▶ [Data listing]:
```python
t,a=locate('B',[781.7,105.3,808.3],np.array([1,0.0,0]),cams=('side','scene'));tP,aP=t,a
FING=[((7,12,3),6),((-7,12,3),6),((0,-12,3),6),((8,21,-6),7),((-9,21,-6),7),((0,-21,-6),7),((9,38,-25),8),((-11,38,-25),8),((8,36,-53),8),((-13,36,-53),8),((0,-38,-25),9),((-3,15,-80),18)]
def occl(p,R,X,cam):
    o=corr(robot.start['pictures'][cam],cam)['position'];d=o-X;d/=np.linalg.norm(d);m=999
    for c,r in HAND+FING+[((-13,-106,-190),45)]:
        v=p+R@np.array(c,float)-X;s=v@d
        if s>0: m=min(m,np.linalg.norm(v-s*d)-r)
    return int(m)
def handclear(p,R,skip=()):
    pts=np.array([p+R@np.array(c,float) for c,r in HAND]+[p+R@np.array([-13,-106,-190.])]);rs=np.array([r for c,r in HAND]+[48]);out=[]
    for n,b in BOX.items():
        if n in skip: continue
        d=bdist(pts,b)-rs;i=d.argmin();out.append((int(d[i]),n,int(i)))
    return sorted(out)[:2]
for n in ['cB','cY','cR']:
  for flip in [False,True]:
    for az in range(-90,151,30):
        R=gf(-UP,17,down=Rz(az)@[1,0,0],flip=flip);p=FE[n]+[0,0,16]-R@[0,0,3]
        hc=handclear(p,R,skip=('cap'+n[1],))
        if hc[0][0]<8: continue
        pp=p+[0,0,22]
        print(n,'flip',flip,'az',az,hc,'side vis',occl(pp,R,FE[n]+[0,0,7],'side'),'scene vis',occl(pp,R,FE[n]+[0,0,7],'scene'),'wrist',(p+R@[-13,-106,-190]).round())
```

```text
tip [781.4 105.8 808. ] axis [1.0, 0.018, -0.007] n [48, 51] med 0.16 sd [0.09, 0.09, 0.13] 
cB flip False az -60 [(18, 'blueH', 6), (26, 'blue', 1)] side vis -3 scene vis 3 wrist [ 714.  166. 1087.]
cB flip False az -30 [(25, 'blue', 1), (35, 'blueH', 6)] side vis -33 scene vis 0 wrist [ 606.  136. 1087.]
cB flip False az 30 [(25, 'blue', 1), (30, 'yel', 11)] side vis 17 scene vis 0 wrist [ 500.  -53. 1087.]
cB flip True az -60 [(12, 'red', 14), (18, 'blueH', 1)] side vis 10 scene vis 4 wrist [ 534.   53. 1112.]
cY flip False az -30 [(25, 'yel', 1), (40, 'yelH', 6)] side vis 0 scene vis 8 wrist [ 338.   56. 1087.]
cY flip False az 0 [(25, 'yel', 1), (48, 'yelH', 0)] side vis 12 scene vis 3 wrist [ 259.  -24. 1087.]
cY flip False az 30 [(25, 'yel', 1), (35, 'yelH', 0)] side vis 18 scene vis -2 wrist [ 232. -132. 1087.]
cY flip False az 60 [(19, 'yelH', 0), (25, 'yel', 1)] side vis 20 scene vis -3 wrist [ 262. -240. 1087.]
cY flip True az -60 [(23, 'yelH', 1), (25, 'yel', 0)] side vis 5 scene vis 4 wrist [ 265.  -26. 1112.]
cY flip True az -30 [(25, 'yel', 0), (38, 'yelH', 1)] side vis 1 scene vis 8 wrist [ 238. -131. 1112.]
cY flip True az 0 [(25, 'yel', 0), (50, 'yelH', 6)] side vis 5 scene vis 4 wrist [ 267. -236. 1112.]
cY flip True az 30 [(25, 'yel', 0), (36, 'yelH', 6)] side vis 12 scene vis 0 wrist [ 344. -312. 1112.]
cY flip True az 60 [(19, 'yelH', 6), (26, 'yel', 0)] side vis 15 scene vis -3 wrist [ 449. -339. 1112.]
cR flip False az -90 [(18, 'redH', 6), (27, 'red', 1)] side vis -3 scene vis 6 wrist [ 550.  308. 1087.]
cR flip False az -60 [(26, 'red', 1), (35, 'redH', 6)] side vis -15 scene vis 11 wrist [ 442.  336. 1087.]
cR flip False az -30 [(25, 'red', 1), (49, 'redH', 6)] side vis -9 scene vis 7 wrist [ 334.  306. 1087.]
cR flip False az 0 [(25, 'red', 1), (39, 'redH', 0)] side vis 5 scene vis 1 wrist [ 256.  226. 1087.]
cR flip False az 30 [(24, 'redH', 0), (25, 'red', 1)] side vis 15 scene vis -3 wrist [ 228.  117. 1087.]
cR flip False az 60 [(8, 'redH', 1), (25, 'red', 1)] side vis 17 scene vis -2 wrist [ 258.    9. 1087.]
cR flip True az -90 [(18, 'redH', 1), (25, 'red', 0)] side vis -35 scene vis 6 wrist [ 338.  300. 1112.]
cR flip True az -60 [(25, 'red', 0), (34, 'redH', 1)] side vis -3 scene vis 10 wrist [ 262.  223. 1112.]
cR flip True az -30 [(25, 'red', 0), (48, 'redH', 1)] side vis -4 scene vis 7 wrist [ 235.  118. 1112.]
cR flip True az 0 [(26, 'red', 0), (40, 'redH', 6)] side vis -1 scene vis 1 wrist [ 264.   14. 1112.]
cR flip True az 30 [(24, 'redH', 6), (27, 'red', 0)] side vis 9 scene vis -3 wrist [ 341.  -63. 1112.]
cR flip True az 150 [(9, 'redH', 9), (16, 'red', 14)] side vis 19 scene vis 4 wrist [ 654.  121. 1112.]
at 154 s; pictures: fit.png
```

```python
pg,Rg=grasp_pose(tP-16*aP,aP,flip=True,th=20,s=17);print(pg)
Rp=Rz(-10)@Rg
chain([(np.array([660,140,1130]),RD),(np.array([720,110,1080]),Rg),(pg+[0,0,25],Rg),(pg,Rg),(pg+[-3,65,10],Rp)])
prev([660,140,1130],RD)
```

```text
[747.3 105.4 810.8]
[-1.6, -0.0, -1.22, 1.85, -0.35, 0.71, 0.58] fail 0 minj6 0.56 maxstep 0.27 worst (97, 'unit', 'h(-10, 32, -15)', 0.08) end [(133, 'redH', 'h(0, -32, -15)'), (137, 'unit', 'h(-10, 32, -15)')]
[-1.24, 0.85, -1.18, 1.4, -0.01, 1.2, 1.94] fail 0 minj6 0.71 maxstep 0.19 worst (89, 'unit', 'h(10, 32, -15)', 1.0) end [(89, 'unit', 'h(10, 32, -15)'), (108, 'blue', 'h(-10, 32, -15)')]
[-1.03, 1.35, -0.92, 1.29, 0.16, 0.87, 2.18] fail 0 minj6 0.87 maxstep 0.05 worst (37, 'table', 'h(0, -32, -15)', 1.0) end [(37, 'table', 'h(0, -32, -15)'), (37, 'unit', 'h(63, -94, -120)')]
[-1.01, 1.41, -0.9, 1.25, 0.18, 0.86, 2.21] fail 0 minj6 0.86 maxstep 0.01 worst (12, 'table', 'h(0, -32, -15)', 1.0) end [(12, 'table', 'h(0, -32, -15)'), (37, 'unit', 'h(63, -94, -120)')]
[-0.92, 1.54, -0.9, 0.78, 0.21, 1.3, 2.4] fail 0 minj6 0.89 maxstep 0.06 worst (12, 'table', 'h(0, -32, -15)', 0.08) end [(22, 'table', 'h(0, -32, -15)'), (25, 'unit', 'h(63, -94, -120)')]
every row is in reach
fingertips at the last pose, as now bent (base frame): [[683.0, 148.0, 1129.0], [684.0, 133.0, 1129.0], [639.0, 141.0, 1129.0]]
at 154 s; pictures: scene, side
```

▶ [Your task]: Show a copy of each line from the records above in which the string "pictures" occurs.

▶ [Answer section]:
    o=corr(robot.start['pictures'][cam],cam)['position'];d=o-X;d/=np.linalg.norm(d);m=999
at 154 s; pictures: fit.png
at 154 s; pictures: scene, side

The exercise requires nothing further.